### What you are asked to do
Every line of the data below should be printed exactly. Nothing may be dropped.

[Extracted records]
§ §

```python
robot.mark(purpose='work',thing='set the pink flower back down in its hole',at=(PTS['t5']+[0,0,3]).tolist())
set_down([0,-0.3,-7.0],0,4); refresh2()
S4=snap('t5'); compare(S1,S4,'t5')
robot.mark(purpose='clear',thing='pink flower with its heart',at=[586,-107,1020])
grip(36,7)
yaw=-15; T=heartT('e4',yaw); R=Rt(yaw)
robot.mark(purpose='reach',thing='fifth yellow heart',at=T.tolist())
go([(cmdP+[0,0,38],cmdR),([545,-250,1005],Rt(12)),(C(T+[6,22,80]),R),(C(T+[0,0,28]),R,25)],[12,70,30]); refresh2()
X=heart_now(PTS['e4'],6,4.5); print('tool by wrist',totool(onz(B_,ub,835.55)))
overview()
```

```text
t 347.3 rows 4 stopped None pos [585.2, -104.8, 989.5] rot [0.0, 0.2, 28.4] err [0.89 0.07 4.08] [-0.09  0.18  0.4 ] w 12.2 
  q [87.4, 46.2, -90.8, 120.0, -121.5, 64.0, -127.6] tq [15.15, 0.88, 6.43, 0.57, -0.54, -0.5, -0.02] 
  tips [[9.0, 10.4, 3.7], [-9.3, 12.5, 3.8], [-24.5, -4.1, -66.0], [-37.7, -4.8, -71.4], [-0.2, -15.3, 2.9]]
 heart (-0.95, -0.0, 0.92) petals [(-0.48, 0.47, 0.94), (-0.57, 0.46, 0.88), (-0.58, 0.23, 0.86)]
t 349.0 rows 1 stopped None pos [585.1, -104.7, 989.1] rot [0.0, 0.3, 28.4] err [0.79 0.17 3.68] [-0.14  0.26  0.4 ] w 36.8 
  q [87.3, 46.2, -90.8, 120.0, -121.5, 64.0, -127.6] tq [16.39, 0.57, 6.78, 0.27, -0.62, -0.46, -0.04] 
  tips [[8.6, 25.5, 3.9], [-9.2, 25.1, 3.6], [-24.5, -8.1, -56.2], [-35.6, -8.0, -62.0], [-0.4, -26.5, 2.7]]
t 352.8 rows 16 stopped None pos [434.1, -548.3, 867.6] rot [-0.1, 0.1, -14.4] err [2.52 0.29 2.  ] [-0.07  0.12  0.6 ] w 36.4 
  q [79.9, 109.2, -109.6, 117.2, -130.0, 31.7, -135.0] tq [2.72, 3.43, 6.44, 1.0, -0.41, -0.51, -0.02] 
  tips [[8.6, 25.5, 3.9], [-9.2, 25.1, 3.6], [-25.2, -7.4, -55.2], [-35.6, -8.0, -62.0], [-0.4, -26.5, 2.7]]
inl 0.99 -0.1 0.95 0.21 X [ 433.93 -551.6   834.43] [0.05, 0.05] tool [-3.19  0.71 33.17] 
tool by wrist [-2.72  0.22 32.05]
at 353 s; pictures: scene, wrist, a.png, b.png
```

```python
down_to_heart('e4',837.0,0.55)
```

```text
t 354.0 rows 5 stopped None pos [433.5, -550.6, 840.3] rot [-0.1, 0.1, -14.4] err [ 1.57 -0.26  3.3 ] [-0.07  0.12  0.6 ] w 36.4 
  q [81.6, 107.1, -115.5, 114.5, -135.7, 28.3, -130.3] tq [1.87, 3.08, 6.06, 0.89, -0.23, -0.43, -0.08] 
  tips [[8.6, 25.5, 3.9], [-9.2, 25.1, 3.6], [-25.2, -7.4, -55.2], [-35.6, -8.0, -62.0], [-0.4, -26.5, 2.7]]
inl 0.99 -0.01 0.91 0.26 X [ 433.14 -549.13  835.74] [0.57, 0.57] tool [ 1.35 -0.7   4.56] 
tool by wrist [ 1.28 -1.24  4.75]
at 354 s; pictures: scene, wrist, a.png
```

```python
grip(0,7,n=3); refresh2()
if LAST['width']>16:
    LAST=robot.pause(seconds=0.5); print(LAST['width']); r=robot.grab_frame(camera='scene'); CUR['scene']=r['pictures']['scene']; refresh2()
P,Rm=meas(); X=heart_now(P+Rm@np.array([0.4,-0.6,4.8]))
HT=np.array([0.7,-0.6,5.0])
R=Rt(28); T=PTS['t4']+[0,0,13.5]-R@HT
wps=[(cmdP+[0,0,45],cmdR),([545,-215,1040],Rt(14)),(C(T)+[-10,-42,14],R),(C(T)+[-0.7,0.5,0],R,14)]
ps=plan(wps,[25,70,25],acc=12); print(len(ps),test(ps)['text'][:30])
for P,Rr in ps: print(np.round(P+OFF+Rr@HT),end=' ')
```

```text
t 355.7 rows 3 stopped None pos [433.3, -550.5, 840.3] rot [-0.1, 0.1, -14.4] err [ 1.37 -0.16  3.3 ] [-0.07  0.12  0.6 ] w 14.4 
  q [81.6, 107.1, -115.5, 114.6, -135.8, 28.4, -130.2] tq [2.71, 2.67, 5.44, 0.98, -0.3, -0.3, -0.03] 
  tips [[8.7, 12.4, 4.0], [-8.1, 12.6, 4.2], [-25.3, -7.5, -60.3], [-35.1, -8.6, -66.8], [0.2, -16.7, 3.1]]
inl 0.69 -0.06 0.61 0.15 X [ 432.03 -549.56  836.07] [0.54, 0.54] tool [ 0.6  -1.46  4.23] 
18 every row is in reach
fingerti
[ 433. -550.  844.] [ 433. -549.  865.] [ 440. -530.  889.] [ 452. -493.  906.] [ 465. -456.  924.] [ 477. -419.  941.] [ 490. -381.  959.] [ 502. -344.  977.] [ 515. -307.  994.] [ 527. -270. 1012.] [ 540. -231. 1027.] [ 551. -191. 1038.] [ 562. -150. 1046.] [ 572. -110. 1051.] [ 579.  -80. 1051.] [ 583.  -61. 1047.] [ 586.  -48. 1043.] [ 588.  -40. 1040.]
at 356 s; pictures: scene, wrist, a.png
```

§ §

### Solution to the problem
```python
robot.mark(purpose='work',thing='set the pink flower back down in its hole',at=(PTS['t5']+[0,0,3]).tolist())
set_down([0,-0.3,-7.0],0,4); refresh2()
S4=snap('t5'); compare(S1,S4,'t5')
robot.mark(purpose='clear',thing='pink flower with its heart',at=[586,-107,1020])
grip(36,7)
yaw=-15; T=heartT('e4',yaw); R=Rt(yaw)
robot.mark(purpose='reach',thing='fifth yellow heart',at=T.tolist())
go([(cmdP+[0,0,38],cmdR),([545,-250,1005],Rt(12)),(C(T+[6,22,80]),R),(C(T+[0,0,28]),R,25)],[12,70,30]); refresh2()
X=heart_now(PTS['e4'],6,4.5); print('tool by wrist',totool(onz(B_,ub,835.55)))
overview()
```

```text
t 347.3 rows 4 stopped None pos [585.2, -104.8, 989.5] rot [0.0, 0.2, 28.4] err [0.89 0.07 4.08] [-0.09  0.18  0.4 ] w 12.2 
  q [87.4, 46.2, -90.8, 120.0, -121.5, 64.0, -127.6] tq [15.15, 0.88, 6.43, 0.57, -0.54, -0.5, -0.02] 
  tips [[9.0, 10.4, 3.7], [-9.3, 12.5, 3.8], [-24.5, -4.1, -66.0], [-37.7, -4.8, -71.4], [-0.2, -15.3, 2.9]]
 heart (-0.95, -0.0, 0.92) petals [(-0.48, 0.47, 0.94), (-0.57, 0.46, 0.88), (-0.58, 0.23, 0.86)]
t 349.0 rows 1 stopped None pos [585.1, -104.7, 989.1] rot [0.0, 0.3, 28.4] err [0.79 0.17 3.68] [-0.14  0.26  0.4 ] w 36.8 
  q [87.3, 46.2, -90.8, 120.0, -121.5, 64.0, -127.6] tq [16.39, 0.57, 6.78, 0.27, -0.62, -0.46, -0.04] 
  tips [[8.6, 25.5, 3.9], [-9.2, 25.1, 3.6], [-24.5, -8.1, -56.2], [-35.6, -8.0, -62.0], [-0.4, -26.5, 2.7]]
t 352.8 rows 16 stopped None pos [434.1, -548.3, 867.6] rot [-0.1, 0.1, -14.4] err [2.52 0.29 2.  ] [-0.07  0.12  0.6 ] w 36.4 
  q [79.9, 109.2, -109.6, 117.2, -130.0, 31.7, -135.0] tq [2.72, 3.43, 6.44, 1.0, -0.41, -0.51, -0.02] 
  tips [[8.6, 25.5, 3.9], [-9.2, 25.1, 3.6], [-25.2, -7.4, -55.2], [-35.6, -8.0, -62.0], [-0.4, -26.5, 2.7]]
inl 0.99 -0.1 0.95 0.21 X [ 433.93 -551.6   834.43] [0.05, 0.05] tool [-3.19  0.71 33.17] 
tool by wrist [-2.72  0.22 32.05]
at 353 s; pictures: scene, wrist, a.png, b.png
```

```python
down_to_heart('e4',837.0,0.55)
```

```text
t 354.0 rows 5 stopped None pos [433.5, -550.6, 840.3] rot [-0.1, 0.1, -14.4] err [ 1.57 -0.26  3.3 ] [-0.07  0.12  0.6 ] w 36.4 
  q [81.6, 107.1, -115.5, 114.5, -135.7, 28.3, -130.3] tq [1.87, 3.08, 6.06, 0.89, -0.23, -0.43, -0.08] 
  tips [[8.6, 25.5, 3.9], [-9.2, 25.1, 3.6], [-25.2, -7.4, -55.2], [-35.6, -8.0, -62.0], [-0.4, -26.5, 2.7]]
inl 0.99 -0.01 0.91 0.26 X [ 433.14 -549.13  835.74] [0.57, 0.57] tool [ 1.35 -0.7   4.56] 
tool by wrist [ 1.28 -1.24  4.75]
at 354 s; pictures: scene, wrist, a.png
```

```python
grip(0,7,n=3); refresh2()
if LAST['width']>16:
    LAST=robot.pause(seconds=0.5); print(LAST['width']); r=robot.grab_frame(camera='scene'); CUR['scene']=r['pictures']['scene']; refresh2()
P,Rm=meas(); X=heart_now(P+Rm@np.array([0.4,-0.6,4.8]))
HT=np.array([0.7,-0.6,5.0])
R=Rt(28); T=PTS['t4']+[0,0,13.5]-R@HT
wps=[(cmdP+[0,0,45],cmdR),([545,-215,1040],Rt(14)),(C(T)+[-10,-42,14],R),(C(T)+[-0.7,0.5,0],R,14)]
ps=plan(wps,[25,70,25],acc=12); print(len(ps),test(ps)['text'][:30])
for P,Rr in ps: print(np.round(P+OFF+Rr@HT),end=' ')
```

```text
t 355.7 rows 3 stopped None pos [433.3, -550.5, 840.3] rot [-0.1, 0.1, -14.4] err [ 1.37 -0.16  3.3 ] [-0.07  0.12  0.6 ] w 14.4 
  q [81.6, 107.1, -115.5, 114.6, -135.8, 28.4, -130.2] tq [2.71, 2.67, 5.44, 0.98, -0.3, -0.3, -0.03] 
  tips [[8.7, 12.4, 4.0], [-8.1, 12.6, 4.2], [-25.3, -7.5, -60.3], [-35.1, -8.6, -66.8], [0.2, -16.7, 3.1]]
inl 0.69 -0.06 0.61 0.15 X [ 432.03 -549.56  836.07] [0.54, 0.54] tool [ 0.6  -1.46  4.23] 
18 every row is in reach
fingerti
[ 433. -550.  844.] [ 433. -549.  865.] [ 440. -530.  889.] [ 452. -493.  906.] [ 465. -456.  924.] [ 477. -419.  941.] [ 490. -381.  959.] [ 502. -344.  977.] [ 515. -307.  994.] [ 527. -270. 1012.] [ 540. -231. 1027.] [ 551. -191. 1038.] [ 562. -150. 1046.] [ 572. -110. 1051.] [ 579.  -80. 1051.] [ 583.  -61. 1047.] [ 586.  -48. 1043.] [ 588.  -40. 1040.]
at 356 s; pictures: scene, wrist, a.png
```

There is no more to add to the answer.